Se lo notaba exaltado, había hablado de aquel momento desde que había empezado el año. Aunque él lo sabía, sería peón de su padre en el negocio familiar. Desde siempre, Daniel había sido la alegría y el orgullo de la familia Roth, estaba segura que no dudarían ni un segundo en darle el negocio familiar a su primer y adorado hijo. Moro siempre había sido el... desalineado. Eso no iba a pasar, la herrería nunca sería para Moro. De todas formas, Daniel fingía sus dudas, supongo que en un intento de ser amable, pero a Moro poco le importaba: a él nunca le había gustado el taller.

—Fábrica —contestó Elioth levantando los hombros —, estoy casi seguro.
— ¿Annabeth?
—No lo sé.
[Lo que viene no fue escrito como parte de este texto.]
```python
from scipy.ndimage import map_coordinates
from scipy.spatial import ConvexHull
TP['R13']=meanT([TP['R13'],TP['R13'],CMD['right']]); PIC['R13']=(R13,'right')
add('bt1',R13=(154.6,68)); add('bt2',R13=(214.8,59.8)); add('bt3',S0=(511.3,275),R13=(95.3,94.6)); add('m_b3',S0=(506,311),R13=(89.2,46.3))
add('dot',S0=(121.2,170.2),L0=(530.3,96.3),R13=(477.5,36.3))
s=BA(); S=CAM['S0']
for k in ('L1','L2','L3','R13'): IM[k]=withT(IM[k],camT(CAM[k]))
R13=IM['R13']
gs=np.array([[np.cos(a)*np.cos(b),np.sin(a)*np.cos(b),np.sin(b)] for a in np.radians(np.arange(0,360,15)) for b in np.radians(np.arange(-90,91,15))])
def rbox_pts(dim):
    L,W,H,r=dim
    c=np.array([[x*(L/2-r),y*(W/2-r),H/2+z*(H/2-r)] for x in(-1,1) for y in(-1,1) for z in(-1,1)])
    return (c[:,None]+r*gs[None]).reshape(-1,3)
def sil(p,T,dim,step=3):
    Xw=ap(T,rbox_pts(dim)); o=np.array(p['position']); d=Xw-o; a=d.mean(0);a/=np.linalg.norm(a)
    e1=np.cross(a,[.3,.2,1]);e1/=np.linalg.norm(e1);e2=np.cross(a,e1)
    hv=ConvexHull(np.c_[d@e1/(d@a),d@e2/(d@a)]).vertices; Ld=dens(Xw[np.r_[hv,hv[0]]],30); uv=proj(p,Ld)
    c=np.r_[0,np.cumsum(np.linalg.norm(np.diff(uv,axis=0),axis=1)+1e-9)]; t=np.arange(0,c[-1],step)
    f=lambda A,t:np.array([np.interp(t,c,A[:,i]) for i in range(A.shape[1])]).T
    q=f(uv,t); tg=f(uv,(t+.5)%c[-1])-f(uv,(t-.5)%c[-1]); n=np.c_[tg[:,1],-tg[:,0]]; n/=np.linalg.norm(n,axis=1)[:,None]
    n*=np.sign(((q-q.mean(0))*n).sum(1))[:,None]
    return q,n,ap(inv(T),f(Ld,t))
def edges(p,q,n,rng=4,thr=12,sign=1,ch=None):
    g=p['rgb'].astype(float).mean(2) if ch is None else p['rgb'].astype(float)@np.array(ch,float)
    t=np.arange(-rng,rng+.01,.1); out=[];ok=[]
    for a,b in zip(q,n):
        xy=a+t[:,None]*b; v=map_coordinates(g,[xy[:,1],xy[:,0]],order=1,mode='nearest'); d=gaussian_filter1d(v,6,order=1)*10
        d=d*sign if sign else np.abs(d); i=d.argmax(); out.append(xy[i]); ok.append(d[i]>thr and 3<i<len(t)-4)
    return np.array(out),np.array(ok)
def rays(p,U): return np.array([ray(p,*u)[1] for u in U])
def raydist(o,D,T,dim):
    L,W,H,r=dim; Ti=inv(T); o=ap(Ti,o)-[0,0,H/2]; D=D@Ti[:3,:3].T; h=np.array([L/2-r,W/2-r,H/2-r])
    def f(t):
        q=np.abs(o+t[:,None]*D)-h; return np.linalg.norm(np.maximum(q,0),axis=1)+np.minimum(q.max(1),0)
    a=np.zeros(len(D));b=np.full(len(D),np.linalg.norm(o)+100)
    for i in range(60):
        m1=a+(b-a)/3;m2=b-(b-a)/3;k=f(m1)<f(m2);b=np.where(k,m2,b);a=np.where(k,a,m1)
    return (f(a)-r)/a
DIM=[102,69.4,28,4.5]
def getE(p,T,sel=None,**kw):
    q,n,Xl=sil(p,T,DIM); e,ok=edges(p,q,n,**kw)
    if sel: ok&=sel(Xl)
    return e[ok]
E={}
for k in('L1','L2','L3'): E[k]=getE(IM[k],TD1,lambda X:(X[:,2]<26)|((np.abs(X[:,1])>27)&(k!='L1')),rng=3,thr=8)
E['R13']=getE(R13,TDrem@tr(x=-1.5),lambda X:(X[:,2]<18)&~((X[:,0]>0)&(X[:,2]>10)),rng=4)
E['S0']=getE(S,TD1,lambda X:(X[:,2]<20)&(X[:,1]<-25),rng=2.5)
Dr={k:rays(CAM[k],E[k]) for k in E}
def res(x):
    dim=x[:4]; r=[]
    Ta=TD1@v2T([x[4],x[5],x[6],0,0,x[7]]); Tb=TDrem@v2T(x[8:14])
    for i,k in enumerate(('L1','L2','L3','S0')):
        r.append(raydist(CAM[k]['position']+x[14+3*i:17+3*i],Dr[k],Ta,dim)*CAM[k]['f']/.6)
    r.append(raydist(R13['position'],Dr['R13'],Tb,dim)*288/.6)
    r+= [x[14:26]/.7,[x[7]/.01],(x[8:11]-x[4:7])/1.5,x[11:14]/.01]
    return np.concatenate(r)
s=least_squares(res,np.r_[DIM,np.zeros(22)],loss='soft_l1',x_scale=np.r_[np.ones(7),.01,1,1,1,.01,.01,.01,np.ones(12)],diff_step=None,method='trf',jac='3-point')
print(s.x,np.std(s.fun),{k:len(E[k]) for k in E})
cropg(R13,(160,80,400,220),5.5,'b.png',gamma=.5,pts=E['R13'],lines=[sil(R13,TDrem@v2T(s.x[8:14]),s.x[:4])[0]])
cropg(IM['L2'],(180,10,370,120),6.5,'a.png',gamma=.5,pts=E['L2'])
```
Algún bello trabajo, en algún bello lugar, en alguna bella fábrica —dije, parpadeando muchas veces y suspirando enamorada.
—Apuesto que el trabajo de Annie será más interesante que el de ustedes —dijo Moro. Siempre apostando a mí.
Levanté mis hombros y los dejé caer, luego sonreí, quitándole peso a la charla.
—Me da un poco igual...
—No debería —objetó Daniel, y abrió como platos sus ojos hundidos—. Eso serás el resto de tu vida.
Mi hermana chascó la lengua, desacreditando el comentario
—Así, suena horrible—contestó Helen subiendo sus pies al asiento.
El camión se movía de un lado a otro, pero en un salto brusco entró en la acera de la escuela, y se sentía como flotar.
—Claro que no —dijo Daniel arrugando su nariz —. Cualquiera estaría emocionado por saber qué hará el resto de su vida.
—Annie no —aclaró Eio riendo.
—Pasar el resto de mi vida en una fábrica... —dije con aire ausente. Miré a Daniel con ojos desesperados, y me reí.
—Puedes ascender... —advirtió Dani.
—Sí... —dudé.
—De igual forma seguiría estando en una fábrica —aclaró Helen, llevando una de sus comisuras a un costado.
La miré con la misma cara de espanto.
—Sigue sonando horrible —bromeé.
Mi hermana asintió repetidas veces, con una cara que rozaba el asco.
—Quizás no sea en una fábrica —divagó Eio mirando por la ventana.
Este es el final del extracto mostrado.